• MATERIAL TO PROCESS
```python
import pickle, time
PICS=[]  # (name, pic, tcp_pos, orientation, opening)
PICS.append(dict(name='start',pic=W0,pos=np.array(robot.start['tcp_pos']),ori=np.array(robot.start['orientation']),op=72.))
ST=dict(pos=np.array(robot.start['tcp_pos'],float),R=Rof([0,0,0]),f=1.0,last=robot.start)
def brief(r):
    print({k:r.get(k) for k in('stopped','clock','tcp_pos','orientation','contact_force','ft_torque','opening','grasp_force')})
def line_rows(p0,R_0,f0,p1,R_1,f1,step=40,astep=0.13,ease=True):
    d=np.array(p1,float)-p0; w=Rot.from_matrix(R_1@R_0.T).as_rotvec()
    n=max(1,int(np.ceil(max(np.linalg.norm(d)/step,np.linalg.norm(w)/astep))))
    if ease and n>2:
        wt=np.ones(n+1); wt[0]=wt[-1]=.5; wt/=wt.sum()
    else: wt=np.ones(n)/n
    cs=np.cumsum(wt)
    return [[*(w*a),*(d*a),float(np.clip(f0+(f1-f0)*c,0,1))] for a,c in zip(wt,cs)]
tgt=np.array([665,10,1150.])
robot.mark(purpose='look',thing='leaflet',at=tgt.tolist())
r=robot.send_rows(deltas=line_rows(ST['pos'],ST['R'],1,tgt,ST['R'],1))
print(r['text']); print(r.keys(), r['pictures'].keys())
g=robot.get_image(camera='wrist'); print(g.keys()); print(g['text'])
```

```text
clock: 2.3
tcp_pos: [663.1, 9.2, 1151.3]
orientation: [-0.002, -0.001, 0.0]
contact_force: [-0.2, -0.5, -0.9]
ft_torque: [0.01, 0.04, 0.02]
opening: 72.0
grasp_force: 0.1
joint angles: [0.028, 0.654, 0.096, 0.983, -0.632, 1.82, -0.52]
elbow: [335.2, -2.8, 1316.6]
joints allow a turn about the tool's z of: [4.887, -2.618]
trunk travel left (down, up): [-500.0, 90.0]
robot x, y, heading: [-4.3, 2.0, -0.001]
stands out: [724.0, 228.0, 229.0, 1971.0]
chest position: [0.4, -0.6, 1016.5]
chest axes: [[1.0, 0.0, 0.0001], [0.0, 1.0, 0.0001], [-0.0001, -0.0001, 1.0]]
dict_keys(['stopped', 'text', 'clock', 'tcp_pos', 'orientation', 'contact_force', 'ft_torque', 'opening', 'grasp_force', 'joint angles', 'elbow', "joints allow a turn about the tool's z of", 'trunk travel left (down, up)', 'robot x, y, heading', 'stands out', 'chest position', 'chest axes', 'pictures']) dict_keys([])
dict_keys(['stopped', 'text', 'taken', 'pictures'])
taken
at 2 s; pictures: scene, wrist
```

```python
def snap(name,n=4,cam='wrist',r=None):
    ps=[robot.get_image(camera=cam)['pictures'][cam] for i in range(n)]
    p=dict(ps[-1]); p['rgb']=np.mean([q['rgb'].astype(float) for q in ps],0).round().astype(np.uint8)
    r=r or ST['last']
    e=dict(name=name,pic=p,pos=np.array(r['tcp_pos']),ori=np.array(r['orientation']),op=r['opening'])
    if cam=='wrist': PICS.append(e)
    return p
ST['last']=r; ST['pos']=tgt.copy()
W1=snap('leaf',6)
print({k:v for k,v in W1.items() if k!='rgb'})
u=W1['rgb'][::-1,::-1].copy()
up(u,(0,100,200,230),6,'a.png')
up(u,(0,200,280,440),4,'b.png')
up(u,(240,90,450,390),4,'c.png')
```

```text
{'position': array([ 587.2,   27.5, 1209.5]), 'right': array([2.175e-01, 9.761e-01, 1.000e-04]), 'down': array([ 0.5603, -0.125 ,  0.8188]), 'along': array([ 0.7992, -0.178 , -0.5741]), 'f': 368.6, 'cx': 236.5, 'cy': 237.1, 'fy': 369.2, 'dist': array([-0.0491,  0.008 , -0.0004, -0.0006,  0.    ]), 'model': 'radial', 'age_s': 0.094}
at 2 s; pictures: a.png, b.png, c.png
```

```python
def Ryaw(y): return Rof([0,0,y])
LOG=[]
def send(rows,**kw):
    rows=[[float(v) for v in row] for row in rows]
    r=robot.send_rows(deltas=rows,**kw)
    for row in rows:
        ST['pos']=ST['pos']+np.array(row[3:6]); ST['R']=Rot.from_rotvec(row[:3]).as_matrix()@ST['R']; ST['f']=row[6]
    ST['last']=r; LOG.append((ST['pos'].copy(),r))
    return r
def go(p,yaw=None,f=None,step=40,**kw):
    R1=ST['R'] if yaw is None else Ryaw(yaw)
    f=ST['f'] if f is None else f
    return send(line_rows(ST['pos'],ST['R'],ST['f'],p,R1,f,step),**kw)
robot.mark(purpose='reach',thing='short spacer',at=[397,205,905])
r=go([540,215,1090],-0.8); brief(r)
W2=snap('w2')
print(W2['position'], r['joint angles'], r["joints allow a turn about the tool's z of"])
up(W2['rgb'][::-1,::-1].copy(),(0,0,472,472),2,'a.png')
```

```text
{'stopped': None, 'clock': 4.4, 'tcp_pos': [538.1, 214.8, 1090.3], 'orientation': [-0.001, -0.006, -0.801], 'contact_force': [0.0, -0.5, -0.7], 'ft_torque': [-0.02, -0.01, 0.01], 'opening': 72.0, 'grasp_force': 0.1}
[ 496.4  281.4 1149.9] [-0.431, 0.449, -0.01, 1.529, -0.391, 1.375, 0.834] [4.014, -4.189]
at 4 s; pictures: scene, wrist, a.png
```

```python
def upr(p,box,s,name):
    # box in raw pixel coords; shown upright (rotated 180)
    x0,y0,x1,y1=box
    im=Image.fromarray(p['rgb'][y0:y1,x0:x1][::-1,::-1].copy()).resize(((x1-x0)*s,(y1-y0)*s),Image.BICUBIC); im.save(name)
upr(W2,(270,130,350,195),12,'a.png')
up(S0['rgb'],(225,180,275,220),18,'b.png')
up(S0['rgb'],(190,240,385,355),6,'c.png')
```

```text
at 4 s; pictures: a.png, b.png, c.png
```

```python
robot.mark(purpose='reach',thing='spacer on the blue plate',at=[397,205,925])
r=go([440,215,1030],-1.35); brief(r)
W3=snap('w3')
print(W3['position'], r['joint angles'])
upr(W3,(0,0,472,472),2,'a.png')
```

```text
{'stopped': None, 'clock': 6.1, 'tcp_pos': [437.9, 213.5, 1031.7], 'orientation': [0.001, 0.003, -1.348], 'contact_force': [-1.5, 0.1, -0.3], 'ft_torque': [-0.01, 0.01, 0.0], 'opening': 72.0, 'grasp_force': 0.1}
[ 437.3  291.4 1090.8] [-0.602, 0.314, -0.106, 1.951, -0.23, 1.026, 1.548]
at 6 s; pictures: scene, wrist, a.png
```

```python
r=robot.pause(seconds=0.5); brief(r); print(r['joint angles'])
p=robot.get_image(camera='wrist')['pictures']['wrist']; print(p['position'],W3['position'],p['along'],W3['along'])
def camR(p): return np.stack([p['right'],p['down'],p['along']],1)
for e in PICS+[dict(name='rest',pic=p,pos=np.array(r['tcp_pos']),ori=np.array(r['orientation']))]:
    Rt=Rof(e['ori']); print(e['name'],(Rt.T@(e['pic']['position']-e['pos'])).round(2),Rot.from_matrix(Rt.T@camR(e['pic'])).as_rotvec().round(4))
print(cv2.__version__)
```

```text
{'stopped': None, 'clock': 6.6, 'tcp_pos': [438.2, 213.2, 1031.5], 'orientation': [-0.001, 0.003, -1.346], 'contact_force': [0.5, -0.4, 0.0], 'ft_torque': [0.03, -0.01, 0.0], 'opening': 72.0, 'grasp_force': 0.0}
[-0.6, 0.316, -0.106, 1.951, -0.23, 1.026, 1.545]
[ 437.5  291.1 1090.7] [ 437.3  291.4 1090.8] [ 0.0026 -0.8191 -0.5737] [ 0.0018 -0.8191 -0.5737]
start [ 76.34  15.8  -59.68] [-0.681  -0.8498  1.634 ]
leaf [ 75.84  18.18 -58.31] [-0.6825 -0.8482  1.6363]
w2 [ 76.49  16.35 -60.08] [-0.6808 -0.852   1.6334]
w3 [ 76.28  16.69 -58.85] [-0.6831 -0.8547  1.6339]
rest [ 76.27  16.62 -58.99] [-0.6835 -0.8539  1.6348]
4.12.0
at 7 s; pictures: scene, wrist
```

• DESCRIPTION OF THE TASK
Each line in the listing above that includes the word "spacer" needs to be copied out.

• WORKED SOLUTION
robot.mark(purpose='reach',thing='short spacer',at=[397,205,905])
robot.mark(purpose='reach',thing='spacer on the blue plate',at=[397,205,925])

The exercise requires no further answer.